Les coûts de licenciement, selon la littérature macro et microéconométrique, ne sont pas un facteur majeur du chômage. La littérature économique est extrêmement prolixe sur le sujet. Il faut toutefois distinguer les raisonnements à base de modèles et ceux à base de données. Les modèles aident l'économiste à forger des expériences de pensée. Ils peuvent être très utiles. Mais -l'arbitre d'un débat, c'est le test empirique. Et, dans l'état actuel des connaissances, rien ne permet d'asséner, comme cela a pourtant été fait par un certain nombre de nos collègues dans une tribune récente – voir " Cette réforme est une avancée pour les plus fragiles ", Le Monde du 5 mars –, qu'une baisse des coûts de licenciement permettrait de réduire le chômage en France.

Citons une étude récapitulative de nombre de travaux en ce domaine réalisée par Giuseppe Bertola, auteur d'un rapport pour l'Organisation internationale du travail en 2009 : " D'un point de vue empirique, il n'y a aucune preuve convaincante d'une relation entre la protection de l'emploi et le chômage. Il y a en revanche des preuves nettes que la protection de l'emploi réduit la réactivité de l'emploi aux chocs affectant la demande de travail ou les salaires. " Les protections contre le licenciement conduisent à amortir les chocs, à la hausse comme à la baisse. L'écrasante majorité des études macro ou microéconomiques confirment ce point.

Aucun impact significatif

L'OCDE, qu'on ne peut accuser de vouloir masquer les causes " structurelles " du chômage, le souligne dans le rapport Bassanini et Duval de 2006 : " En accord avec un grand nombre d'études antérieures, nous ne trouvons aucun impact significatif des mesures de protection de l'emploi sur le chômage. " Cette conclusion est réaffirmée dans le rapport " Les perspectives de l'emploi " de 2013. Le mécanisme à l'œuvre est simple. Les coûts de licenciement conduisent les entreprises à gérer dans la durée la main-d'œuvre : moins de licenciements en période de crise, moins d'embauches en période de booms. La crise française a ainsi été étonnamment peu destructrice d'emplois : selon certaines estimations de l'OFCE, la France aurait dû compter 200 000 chômeurs de plus, compte tenu de la sévérité du ralentissement économique.

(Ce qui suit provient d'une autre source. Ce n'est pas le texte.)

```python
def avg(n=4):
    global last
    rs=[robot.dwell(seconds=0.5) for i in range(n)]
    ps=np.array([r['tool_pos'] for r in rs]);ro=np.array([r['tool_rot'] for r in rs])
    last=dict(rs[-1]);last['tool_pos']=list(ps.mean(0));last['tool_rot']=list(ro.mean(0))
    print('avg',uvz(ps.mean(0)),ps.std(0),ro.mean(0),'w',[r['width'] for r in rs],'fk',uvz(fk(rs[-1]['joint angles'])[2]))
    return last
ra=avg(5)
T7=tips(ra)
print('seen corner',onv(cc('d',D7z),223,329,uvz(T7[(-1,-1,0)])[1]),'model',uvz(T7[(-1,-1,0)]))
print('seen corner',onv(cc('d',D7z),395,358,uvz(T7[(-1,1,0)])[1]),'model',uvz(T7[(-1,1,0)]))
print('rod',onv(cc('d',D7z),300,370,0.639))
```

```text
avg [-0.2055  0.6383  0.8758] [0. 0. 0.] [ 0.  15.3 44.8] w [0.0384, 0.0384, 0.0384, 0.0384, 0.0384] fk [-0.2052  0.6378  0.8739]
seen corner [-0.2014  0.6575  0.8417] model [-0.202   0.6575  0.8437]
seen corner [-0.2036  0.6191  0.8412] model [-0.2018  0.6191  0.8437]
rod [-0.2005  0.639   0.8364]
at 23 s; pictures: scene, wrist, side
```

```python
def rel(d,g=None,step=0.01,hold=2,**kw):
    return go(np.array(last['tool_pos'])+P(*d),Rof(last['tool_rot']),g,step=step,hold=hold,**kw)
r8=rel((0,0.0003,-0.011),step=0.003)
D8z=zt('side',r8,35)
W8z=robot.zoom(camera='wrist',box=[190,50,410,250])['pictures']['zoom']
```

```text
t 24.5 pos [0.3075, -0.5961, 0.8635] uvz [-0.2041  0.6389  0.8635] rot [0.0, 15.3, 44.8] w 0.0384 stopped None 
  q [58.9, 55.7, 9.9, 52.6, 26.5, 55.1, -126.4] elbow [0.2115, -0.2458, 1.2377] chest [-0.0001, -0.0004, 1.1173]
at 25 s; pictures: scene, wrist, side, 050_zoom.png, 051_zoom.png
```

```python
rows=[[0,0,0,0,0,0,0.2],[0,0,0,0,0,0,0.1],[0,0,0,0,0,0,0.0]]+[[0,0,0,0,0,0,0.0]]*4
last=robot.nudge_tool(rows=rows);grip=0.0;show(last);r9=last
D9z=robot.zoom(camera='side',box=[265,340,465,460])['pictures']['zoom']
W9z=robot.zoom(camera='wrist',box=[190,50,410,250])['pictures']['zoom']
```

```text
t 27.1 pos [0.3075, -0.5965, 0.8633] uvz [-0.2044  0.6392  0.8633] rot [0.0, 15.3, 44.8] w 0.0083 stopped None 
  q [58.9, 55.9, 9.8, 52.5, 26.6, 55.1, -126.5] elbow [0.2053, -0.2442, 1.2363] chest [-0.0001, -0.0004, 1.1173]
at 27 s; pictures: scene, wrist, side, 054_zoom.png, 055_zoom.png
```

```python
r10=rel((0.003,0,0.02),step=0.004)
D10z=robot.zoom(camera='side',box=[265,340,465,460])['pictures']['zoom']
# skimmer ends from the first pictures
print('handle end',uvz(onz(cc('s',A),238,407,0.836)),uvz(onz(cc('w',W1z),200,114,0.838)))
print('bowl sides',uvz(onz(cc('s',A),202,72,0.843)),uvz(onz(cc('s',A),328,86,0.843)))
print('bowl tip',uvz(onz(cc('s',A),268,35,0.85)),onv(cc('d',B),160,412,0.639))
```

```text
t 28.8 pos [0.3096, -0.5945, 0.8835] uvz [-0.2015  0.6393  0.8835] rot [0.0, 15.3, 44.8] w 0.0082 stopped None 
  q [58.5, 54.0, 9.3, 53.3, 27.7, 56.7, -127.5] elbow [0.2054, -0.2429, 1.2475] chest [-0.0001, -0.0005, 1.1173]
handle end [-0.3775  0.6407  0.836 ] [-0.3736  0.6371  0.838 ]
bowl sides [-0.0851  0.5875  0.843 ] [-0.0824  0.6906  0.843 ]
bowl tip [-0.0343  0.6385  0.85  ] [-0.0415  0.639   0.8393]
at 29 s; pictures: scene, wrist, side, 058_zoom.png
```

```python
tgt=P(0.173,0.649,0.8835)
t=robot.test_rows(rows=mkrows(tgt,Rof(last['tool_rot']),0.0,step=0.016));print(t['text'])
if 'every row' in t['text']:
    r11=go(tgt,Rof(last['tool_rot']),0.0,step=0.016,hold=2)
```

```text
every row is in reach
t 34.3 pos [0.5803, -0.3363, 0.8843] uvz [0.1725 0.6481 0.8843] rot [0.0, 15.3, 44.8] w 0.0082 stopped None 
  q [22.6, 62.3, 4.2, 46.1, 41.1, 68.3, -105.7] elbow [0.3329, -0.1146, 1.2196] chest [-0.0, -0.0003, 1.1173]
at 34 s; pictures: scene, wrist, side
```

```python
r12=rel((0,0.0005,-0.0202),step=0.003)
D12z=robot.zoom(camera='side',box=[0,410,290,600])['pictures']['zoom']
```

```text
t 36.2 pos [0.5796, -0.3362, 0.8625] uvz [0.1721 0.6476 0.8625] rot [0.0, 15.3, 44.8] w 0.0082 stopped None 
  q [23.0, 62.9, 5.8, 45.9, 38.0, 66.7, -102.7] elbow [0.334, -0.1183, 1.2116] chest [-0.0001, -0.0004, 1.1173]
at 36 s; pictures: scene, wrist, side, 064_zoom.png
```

Le cas de l'Allemagne est particulièrement éclairant : la protection de l'emploi en CDI y est plus forte qu'en France, toujours selon l'OCDE, et cela n'empêche pas la performance économique, bien au contraire. Les entreprises allemandes ont relativement peu licencié pendant la crise, ce qui leur a permis de conserver les qualifications et les investissements individuels nécessaires pour la reprise. Plutôt que de vouloir copier la réforme des CDI menée en Espagne, pays dont la performance en termes de chômage est particulièrement mauvaise, il serait plus pertinent de regarder de près ce qui se passe outre-Rhin, en acceptant l'idée qu'il existe plusieurs façons de réguler le capitalisme, et que le modèle anglo-saxon de salarié jetable n'est pas le seul possible.

Un mal plus profond que le contrat

Derrière les statistiques du chômage agrégées, il y a évidemment une autre réalité, celle de la segmentation du marché du travail, concernant notamment le chômage des jeunes et des non-qualifiés. L'idée selon laquelle il y aurait une spécificité strictement française est vite réfutée en comparant la situation française et américaine. Les chiffres sont identiques pour les non-qualifiés, dont le taux de chômage dans les deux pays est 1,5 fois supérieur à la moyenne. Concernant les jeunes, les Français travaillent moins que leurs homologues américains. Mais, comme chacun sait, un bon nombre de ces derniers sont des étudiants qui doivent payer leurs études. Si l'on s'intéresse aux jeunes qui ne sont ni en études ni en emploi, les chiffres français et américains redeviennent quasiment identiques, autour de 15 % des 15-29 ans dans les deux cas – mais cependant bien en deçà des 24 % observés en Espagne. Le mal est donc plus profond que le contrat de travail.

La France est certes une grosse consommatrice de CDD pour l'embauche de nouveaux travailleurs. Le CDD crée des effets pervers, car une entreprise préférera remplacer un CDD par un autre plutôt que d'embaucher un CDI. Pour autant, la masse des CDD est stable depuis vingt ans, comprise entre 8 % et 9 % de l'emploi total. Le problème central est que leur durée de vie est extrêmement courte : 70 % des embauches en CDD se font pour moins d'un mois ! Il est difficile de penser qu'un CDI allégé changerait radicalement la donne. Il serait plus pertinent de restreindre drastiquement l'usage des CDD aux cas où ils se justifient vraiment – remplacement d'un salarié en congé, emploi véritablement temporaire, etc. Un système de bonus-malus peut être utile mais ne suffit pas.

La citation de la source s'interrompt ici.